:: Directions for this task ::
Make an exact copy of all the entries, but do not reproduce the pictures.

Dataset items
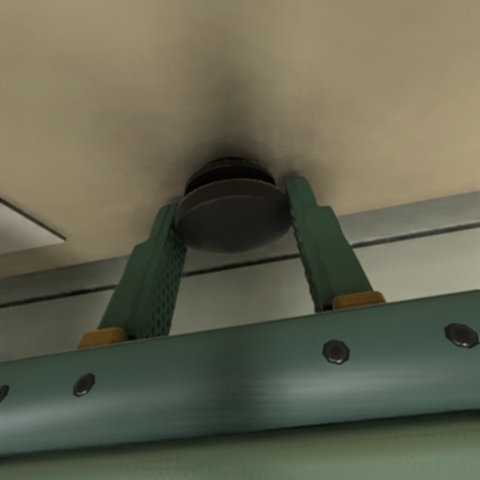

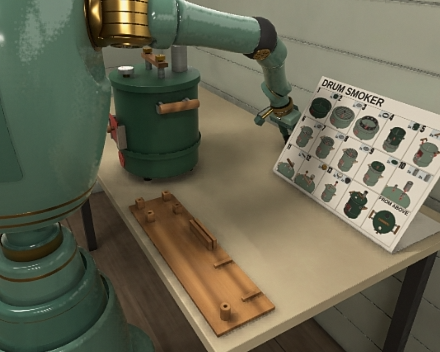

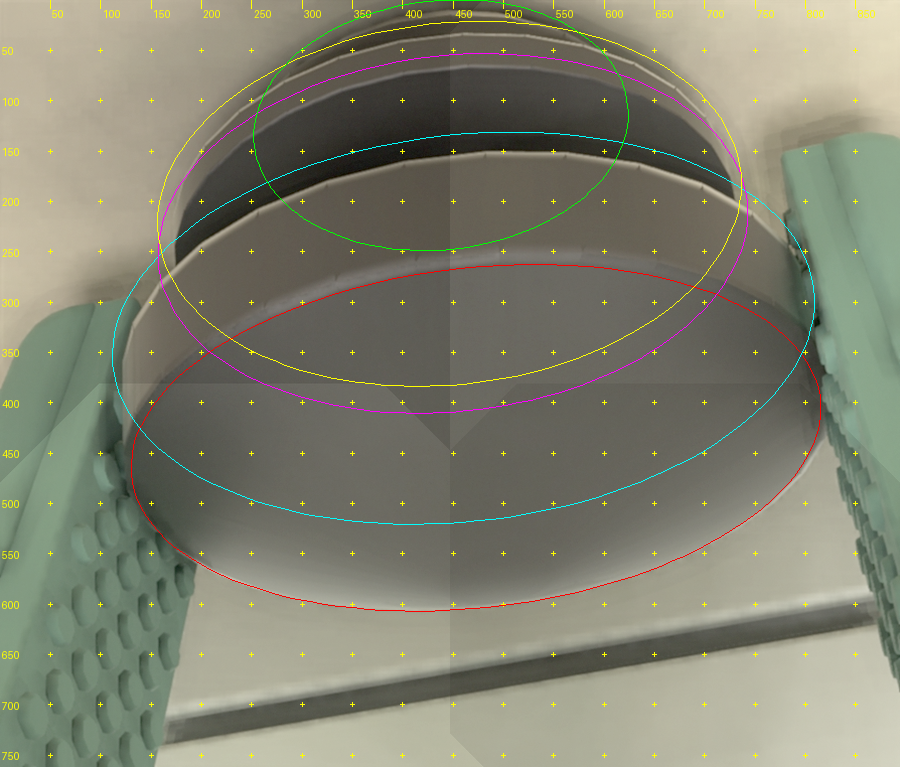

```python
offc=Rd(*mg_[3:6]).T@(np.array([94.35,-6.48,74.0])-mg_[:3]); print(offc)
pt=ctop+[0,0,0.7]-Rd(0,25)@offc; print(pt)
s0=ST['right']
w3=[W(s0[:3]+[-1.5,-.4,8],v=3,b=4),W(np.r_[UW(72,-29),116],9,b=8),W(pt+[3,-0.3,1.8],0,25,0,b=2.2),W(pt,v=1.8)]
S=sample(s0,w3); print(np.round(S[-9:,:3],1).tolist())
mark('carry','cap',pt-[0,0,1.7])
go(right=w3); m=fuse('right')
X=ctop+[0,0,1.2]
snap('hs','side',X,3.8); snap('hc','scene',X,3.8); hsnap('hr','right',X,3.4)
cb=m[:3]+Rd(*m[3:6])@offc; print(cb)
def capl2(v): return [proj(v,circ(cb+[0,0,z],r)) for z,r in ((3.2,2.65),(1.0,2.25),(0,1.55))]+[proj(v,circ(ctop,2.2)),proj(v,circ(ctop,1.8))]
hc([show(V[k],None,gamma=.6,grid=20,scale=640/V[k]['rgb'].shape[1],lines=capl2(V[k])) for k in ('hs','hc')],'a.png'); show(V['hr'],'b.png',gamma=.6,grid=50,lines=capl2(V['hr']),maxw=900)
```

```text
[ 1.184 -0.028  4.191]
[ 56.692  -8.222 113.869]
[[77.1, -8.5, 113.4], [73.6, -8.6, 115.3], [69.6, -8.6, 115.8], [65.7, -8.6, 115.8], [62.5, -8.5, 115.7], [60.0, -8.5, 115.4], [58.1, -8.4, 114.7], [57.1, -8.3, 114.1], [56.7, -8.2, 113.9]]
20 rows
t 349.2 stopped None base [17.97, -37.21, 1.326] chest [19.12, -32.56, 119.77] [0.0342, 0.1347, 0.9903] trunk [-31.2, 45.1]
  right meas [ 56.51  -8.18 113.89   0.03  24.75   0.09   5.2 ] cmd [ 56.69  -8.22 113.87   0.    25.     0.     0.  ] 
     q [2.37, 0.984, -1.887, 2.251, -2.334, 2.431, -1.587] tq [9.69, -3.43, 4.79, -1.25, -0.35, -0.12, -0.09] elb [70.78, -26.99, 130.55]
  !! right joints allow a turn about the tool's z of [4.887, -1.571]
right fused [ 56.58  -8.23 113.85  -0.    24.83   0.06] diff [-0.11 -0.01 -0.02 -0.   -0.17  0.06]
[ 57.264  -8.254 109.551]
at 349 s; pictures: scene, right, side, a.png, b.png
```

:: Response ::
```python
offc=Rd(*mg_[3:6]).T@(np.array([94.35,-6.48,74.0])-mg_[:3]); print(offc)
pt=ctop+[0,0,0.7]-Rd(0,25)@offc; print(pt)
s0=ST['right']
w3=[W(s0[:3]+[-1.5,-.4,8],v=3,b=4),W(np.r_[UW(72,-29),116],9,b=8),W(pt+[3,-0.3,1.8],0,25,0,b=2.2),W(pt,v=1.8)]
S=sample(s0,w3); print(np.round(S[-9:,:3],1).tolist())
mark('carry','cap',pt-[0,0,1.7])
go(right=w3); m=fuse('right')
X=ctop+[0,0,1.2]
snap('hs','side',X,3.8); snap('hc','scene',X,3.8); hsnap('hr','right',X,3.4)
cb=m[:3]+Rd(*m[3:6])@offc; print(cb)
def capl2(v): return [proj(v,circ(cb+[0,0,z],r)) for z,r in ((3.2,2.65),(1.0,2.25),(0,1.55))]+[proj(v,circ(ctop,2.2)),proj(v,circ(ctop,1.8))]
hc([show(V[k],None,gamma=.6,grid=20,scale=640/V[k]['rgb'].shape[1],lines=capl2(V[k])) for k in ('hs','hc')],'a.png'); show(V['hr'],'b.png',gamma=.6,grid=50,lines=capl2(V['hr']),maxw=900)
```

```text
[ 1.184 -0.028  4.191]
[ 56.692  -8.222 113.869]
[[77.1, -8.5, 113.4], [73.6, -8.6, 115.3], [69.6, -8.6, 115.8], [65.7, -8.6, 115.8], [62.5, -8.5, 115.7], [60.0, -8.5, 115.4], [58.1, -8.4, 114.7], [57.1, -8.3, 114.1], [56.7, -8.2, 113.9]]
20 rows
t 349.2 stopped None base [17.97, -37.21, 1.326] chest [19.12, -32.56, 119.77] [0.0342, 0.1347, 0.9903] trunk [-31.2, 45.1]
  right meas [ 56.51  -8.18 113.89   0.03  24.75   0.09   5.2 ] cmd [ 56.69  -8.22 113.87   0.    25.     0.     0.  ] 
     q [2.37, 0.984, -1.887, 2.251, -2.334, 2.431, -1.587] tq [9.69, -3.43, 4.79, -1.25, -0.35, -0.12, -0.09] elb [70.78, -26.99, 130.55]
  !! right joints allow a turn about the tool's z of [4.887, -1.571]
right fused [ 56.58  -8.23 113.85  -0.    24.83   0.06] diff [-0.11 -0.01 -0.02 -0.   -0.17  0.06]
[ 57.264  -8.254 109.551]
at 349 s; pictures: scene, right, side, a.png, b.png
```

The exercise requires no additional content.